Second, the application can be controlled through a simple and intuitive graphical user interface (GUI). The interface allows users unfamiliar with the command line or unaccustomed to editing text input files to easily control the behavior of the application. For situations in which a GUI is not desirable, TreesimJ allows for execution in ‘batch mode’, with the options provided in an easily generated settings file.

Third, TreesimJ is very flexible in several respects. The application comes with a number of alternative models of fitness evolution, including neutral evolution, one-locus, two-allele models, quantitative genetic evolution and DNA evolution. The DNA models in turn support a variety of mutational (e.g. Jukes–Cantor, F84, TN93, etc.) and selective schemes. Similarly, users may choose from a variety of demographic models describing population size change. Finally, a large number of ‘data collectors’ are provided which periodically collect and emit information regarding the population. The collection rates and other properties of these statistics are all independently configurable.

While many models and data collectors are provided ‘out of the box’, a final strength of TreesimJ is the ease with which new models may be created. Written in Java, an object-oriented language, nearly all of the models are pluggable objects. Creation of a new fitness model, for instance, requires constructing a single new class that derives from the appropriate base class and implements a small number of new functions (a single line of code elsewhere is required to add the new model to the list of available models). Demographic models and new data collectors are similarly easy to construct. To facilitate the development of new models, the code is well documented and freely available for browsing and download at the project hosting site (code.google.com/p/treesimj), where a developer's guide is also available.

3 SUMMARY

TreesimJ is a flexible, easy to use population genetic simulator that tracks the ancestry of the entire population in question. Like all genetic simulators, TreesimJ has distinct strengths and weaknesses. The application's strengths are its ease of use, developer-friendly code base and the ability to track, sample and analyze the properties of ancestral trees. However, TreesimJ can be slow and memory hungry. On a Macintosh system with a 2.26 GHz Xeon (‘Nahelem’ architecture) CPU, a population of 1000 individuals with DNA of length 1000 runs at nearly 2000 generations per second and requires roughly 350 MB of RAM for efficient performance.
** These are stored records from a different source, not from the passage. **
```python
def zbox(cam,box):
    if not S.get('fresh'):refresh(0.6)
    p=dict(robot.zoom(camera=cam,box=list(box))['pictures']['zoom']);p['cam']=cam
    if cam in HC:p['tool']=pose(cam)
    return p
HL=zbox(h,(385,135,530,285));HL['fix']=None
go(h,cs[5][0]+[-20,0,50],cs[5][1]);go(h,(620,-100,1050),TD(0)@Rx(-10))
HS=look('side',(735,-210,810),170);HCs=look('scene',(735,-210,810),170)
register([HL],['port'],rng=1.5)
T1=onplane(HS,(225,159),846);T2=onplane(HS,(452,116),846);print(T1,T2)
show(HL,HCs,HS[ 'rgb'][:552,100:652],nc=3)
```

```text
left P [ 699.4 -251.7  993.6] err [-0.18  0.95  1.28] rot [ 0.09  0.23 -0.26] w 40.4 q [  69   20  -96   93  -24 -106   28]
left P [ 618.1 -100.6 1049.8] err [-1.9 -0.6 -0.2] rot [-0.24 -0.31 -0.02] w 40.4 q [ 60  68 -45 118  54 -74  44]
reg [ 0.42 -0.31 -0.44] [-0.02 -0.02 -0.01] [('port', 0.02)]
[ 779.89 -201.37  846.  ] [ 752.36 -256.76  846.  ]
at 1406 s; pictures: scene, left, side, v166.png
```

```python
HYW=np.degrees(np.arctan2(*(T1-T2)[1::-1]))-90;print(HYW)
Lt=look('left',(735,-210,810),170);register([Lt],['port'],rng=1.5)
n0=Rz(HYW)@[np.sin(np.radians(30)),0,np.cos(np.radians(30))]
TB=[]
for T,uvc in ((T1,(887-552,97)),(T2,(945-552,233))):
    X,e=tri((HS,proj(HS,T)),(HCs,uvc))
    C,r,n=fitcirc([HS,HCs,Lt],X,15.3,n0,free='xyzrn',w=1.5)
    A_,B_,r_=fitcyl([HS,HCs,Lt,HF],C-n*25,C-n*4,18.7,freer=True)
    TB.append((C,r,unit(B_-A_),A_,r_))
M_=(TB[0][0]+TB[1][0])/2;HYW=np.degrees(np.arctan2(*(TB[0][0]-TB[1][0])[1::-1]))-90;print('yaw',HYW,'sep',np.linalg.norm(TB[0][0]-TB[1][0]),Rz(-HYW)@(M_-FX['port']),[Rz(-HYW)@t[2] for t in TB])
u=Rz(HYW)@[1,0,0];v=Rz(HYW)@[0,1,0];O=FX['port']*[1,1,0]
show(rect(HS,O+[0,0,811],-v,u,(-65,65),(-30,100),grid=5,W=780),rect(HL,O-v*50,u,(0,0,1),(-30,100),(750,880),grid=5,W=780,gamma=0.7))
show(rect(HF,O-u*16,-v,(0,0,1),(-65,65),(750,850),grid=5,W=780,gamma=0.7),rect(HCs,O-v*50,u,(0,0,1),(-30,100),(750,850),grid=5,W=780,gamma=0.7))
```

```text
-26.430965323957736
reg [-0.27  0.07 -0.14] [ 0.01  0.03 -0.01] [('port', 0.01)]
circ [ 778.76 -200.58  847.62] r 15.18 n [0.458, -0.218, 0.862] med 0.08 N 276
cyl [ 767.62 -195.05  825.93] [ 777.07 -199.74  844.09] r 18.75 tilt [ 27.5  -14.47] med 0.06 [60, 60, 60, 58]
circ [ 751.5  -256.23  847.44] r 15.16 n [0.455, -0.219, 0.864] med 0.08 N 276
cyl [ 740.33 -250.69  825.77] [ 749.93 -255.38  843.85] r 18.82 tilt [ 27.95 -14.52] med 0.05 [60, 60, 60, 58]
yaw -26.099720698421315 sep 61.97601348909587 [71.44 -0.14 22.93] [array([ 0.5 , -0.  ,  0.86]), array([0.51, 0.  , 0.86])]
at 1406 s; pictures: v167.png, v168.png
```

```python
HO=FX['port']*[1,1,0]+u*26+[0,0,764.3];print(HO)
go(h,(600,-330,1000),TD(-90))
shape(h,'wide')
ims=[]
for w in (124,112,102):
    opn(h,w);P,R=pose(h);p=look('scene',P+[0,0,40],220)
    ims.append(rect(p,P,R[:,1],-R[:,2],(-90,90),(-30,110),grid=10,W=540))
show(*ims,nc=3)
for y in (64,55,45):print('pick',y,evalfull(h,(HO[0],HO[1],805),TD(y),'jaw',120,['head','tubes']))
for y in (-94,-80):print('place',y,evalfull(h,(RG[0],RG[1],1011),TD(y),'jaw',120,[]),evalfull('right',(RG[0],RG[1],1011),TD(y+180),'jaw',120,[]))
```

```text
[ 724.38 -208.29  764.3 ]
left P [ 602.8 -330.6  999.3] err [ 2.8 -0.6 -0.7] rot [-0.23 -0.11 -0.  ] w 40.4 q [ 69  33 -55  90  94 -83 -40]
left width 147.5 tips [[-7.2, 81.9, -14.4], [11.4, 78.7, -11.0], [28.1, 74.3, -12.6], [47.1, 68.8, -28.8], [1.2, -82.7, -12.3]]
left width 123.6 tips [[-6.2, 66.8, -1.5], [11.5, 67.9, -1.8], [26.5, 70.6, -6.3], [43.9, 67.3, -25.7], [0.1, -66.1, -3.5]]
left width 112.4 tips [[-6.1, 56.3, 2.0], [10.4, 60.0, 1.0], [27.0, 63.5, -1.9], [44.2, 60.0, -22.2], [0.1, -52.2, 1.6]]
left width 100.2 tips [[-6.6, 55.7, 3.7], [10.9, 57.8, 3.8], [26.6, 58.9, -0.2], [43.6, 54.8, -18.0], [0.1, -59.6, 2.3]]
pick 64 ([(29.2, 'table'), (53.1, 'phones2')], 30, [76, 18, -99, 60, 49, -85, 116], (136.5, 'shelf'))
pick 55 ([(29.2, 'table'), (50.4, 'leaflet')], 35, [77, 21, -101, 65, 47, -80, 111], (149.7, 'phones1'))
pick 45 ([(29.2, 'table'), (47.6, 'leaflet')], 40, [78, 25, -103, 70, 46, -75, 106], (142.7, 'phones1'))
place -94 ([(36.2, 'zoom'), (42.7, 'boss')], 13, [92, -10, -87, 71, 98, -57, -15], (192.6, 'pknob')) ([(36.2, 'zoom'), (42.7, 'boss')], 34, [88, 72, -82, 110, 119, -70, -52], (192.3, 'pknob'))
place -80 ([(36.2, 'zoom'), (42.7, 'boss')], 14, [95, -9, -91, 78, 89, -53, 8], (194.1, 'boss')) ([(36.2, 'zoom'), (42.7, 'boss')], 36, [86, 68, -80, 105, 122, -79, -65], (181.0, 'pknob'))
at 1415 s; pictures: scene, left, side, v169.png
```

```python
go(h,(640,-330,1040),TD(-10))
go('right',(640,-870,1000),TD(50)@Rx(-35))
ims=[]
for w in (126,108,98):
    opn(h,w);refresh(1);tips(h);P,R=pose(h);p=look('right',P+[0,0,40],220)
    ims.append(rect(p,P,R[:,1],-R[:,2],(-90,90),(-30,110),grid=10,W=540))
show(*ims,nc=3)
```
However, when DNA length is increased to 50 000 the simulation speed drops to only 450 generations per second and nearly 1 GB of available RAM is required. In general, populations with more than 10 000 individuals are likely to be too slow to allow sufficient sampling of characteristics. Other limitations stem from the assumption that each individual has exactly one parent, thus diploidy, recombination and sexual selection are currently absent.

While no single simulation tool will address the needs of all users, TreesimJ is likely to be desirable for researchers interested in the connections between the structure of gene genealogies, patterns of genetic variation and the evolutionary forces affecting a population. Additionally, it is also likely to be valuable to those interested in validating inference and reconstruction methods since it can easily produce simulated datasets along with true trees under a variety of models. Finally, we hope that some of the limitations described above will be addressed as the platform continues to develop, both from contributions by the author as well as other parties.